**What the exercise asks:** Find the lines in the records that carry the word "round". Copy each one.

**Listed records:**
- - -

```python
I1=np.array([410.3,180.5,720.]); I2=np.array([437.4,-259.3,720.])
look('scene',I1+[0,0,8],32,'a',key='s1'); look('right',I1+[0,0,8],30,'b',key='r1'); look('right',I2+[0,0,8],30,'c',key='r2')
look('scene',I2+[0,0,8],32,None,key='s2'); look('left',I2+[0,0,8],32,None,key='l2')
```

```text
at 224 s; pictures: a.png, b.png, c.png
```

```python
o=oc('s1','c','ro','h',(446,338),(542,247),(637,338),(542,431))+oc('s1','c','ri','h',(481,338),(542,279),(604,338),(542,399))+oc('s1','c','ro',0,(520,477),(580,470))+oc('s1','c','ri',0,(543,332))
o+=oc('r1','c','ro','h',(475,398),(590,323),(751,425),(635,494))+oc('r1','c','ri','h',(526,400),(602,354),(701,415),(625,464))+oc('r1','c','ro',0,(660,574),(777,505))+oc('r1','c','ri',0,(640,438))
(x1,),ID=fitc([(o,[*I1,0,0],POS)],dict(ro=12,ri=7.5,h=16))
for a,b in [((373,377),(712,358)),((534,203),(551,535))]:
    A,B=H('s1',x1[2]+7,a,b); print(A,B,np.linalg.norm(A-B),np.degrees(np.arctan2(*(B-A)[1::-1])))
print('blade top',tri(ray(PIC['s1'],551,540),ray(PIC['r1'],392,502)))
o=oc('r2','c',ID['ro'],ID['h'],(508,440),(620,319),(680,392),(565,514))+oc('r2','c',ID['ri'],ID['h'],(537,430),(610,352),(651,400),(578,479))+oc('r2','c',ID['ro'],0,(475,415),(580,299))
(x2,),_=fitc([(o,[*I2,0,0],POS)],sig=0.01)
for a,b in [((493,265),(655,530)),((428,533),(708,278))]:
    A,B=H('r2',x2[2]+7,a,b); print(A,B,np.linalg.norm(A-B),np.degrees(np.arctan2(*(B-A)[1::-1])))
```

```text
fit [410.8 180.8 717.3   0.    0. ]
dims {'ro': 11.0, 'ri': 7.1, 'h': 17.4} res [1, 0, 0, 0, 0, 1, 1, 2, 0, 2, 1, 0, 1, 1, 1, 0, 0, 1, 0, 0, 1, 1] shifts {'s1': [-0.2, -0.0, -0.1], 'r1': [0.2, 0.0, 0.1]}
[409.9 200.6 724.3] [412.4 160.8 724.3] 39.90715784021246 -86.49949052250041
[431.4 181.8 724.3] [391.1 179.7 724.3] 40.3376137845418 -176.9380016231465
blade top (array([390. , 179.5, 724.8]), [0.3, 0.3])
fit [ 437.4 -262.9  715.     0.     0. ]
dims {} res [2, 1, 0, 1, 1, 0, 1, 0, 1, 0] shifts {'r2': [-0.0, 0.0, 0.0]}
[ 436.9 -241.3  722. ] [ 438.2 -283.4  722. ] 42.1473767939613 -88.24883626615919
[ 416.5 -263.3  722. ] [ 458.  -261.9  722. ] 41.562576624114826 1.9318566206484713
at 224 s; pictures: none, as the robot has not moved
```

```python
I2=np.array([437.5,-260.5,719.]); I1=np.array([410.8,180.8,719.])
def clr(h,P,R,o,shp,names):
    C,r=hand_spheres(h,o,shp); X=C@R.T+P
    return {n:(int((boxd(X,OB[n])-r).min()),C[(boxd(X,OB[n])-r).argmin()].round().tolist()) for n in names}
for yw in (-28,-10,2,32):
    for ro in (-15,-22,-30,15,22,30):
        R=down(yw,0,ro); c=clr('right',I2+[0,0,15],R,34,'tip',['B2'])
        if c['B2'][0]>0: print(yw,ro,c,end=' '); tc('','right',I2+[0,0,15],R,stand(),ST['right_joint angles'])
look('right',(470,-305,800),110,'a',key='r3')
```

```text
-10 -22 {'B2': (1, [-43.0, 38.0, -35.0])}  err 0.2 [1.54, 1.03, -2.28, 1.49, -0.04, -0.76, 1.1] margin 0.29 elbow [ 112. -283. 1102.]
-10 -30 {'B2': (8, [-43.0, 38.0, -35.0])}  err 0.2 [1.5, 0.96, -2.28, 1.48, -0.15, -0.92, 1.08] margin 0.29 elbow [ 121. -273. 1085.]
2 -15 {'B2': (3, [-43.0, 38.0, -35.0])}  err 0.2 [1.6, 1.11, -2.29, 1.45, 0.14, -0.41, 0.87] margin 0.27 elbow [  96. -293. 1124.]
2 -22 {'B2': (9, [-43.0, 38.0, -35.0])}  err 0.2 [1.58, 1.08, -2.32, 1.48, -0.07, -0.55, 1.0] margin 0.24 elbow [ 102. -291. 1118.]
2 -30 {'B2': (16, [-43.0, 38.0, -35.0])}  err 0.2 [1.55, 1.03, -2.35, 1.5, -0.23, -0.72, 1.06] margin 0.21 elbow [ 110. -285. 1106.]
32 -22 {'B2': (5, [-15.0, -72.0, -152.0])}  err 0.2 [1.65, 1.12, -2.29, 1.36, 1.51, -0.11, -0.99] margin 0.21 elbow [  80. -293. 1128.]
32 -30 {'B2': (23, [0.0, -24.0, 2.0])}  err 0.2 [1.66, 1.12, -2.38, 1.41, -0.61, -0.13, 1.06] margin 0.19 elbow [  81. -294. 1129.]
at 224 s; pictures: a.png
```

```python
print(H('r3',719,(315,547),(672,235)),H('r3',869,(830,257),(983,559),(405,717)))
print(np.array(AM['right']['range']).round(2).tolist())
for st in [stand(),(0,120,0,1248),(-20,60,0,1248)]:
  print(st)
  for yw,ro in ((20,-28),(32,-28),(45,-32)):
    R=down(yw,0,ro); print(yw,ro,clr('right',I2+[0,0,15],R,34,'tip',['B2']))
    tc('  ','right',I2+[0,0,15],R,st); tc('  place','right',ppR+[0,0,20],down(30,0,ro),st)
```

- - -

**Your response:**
    return {n:(int((boxd(X,OB[n])-r).min()),C[(boxd(X,OB[n])-r).argmin()].round().tolist()) for n in names}
print(np.array(AM['right']['range']).round(2).tolist())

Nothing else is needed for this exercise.